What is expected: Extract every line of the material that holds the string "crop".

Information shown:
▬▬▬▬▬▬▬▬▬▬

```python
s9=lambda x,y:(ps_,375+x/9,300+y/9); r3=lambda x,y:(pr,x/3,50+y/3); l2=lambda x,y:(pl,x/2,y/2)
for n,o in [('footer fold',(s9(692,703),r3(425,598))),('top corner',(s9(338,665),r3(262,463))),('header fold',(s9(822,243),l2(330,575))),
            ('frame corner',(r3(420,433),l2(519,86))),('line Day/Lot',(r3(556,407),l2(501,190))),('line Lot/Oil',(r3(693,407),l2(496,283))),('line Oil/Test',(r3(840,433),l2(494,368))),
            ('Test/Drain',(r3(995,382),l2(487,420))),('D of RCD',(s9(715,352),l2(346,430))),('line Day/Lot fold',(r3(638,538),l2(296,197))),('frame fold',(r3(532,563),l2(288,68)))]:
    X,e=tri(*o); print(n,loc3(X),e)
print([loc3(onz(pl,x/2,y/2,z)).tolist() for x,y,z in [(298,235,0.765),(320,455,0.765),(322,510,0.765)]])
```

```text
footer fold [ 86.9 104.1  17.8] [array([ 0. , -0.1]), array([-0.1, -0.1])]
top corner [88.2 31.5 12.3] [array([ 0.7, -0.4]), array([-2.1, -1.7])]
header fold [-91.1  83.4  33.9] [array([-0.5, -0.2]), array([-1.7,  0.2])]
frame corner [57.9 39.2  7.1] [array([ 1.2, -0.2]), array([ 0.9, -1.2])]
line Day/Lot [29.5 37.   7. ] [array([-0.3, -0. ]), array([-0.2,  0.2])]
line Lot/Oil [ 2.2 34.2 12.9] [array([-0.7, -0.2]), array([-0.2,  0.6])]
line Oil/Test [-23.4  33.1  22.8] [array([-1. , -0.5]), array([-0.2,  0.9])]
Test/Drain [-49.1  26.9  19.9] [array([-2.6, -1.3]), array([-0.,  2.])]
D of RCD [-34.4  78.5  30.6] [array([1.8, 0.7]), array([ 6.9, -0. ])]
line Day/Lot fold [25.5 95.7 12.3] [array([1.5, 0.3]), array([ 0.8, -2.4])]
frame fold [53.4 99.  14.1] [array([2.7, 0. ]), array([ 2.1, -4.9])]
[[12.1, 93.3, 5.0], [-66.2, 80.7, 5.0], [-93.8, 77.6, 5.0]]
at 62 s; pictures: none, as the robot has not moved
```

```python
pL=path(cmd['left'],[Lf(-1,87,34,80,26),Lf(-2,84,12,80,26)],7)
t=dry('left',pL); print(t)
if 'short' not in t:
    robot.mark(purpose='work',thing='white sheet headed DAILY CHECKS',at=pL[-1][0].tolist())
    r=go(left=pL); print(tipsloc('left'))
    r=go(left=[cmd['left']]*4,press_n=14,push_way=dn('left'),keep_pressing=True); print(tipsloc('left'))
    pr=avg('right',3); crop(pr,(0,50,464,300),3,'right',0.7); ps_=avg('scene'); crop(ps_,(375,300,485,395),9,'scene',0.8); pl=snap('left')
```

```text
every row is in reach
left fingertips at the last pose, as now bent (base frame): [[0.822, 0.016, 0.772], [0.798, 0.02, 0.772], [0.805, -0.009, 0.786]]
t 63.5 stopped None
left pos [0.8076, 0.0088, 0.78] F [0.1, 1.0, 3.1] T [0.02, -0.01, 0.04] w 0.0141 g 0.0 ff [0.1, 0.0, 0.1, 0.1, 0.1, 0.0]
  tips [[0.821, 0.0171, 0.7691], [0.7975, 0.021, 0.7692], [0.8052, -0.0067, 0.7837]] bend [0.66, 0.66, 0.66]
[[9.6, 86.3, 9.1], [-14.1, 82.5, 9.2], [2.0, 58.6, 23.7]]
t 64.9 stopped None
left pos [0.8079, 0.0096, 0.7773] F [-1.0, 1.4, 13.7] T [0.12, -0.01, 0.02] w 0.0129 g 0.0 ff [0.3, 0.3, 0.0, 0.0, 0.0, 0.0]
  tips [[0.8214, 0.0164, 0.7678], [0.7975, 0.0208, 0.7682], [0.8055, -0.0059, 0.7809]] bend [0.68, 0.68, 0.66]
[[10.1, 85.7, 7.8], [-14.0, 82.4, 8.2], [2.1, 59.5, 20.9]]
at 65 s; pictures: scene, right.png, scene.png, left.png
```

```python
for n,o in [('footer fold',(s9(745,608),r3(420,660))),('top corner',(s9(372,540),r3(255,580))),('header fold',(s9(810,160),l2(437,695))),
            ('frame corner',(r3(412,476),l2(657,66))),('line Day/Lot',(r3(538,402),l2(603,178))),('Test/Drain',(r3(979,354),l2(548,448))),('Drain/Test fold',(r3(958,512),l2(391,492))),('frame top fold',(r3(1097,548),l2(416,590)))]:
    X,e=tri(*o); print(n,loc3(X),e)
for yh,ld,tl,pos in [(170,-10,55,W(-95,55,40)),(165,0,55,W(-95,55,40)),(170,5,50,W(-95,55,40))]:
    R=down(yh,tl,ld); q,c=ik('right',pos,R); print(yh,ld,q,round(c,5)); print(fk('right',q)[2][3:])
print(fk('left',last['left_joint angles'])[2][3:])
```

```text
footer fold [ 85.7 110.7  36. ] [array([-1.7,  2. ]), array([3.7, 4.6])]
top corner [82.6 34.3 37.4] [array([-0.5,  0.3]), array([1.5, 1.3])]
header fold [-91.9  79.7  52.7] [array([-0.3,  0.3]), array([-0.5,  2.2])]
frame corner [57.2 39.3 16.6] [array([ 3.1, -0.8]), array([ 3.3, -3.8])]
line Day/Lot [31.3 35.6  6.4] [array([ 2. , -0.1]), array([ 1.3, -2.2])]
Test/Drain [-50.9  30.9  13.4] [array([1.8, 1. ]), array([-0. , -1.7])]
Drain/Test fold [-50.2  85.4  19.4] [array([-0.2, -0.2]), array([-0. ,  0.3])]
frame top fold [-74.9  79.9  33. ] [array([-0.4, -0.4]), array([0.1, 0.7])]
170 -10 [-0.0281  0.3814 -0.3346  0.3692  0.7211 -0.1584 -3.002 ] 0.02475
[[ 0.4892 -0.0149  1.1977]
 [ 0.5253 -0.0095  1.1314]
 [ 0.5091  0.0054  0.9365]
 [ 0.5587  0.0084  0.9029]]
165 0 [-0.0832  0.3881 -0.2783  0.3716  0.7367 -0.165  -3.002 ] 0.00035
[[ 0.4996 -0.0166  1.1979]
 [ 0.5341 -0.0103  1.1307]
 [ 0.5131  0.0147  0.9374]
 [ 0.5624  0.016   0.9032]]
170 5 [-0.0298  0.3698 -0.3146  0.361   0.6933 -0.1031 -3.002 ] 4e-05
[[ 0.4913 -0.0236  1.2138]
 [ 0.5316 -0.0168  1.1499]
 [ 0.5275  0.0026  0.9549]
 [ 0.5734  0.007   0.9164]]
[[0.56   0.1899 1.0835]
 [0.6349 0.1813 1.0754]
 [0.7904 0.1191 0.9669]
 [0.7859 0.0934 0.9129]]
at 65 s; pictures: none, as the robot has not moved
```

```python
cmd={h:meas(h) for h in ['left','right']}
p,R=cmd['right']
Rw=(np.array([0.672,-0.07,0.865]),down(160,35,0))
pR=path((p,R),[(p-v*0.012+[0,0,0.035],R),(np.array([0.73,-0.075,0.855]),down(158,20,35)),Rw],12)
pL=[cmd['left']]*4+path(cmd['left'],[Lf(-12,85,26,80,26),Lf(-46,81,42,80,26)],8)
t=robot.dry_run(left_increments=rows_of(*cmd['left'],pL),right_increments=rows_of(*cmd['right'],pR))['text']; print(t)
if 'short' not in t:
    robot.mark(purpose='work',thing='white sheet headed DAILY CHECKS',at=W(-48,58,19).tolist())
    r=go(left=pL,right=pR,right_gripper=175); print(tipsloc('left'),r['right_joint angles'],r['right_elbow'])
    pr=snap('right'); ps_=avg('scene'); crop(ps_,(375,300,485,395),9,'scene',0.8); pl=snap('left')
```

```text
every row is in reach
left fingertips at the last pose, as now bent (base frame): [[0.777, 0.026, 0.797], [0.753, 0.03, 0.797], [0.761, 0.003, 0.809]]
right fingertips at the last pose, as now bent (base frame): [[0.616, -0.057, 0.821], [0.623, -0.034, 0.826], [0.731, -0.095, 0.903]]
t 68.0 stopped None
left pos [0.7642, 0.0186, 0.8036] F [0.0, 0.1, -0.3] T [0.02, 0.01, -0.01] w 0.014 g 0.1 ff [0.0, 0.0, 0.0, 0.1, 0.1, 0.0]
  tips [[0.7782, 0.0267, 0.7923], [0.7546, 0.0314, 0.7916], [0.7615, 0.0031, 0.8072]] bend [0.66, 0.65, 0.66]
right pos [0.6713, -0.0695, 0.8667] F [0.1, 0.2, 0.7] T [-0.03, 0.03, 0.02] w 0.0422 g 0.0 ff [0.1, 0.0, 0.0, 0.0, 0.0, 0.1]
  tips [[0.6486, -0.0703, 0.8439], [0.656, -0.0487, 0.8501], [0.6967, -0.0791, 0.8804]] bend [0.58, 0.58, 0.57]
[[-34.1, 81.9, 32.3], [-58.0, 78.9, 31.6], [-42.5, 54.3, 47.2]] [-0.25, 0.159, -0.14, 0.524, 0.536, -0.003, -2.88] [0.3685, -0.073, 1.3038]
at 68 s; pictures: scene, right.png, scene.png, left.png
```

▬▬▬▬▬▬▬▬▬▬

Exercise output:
    pr=avg('right',3); crop(pr,(0,50,464,300),3,'right',0.7); ps_=avg('scene'); crop(ps_,(375,300,485,395),9,'scene',0.8); pl=snap('left')
    pr=snap('right'); ps_=avg('scene'); crop(ps_,(375,300,485,395),9,'scene',0.8); pl=snap('left')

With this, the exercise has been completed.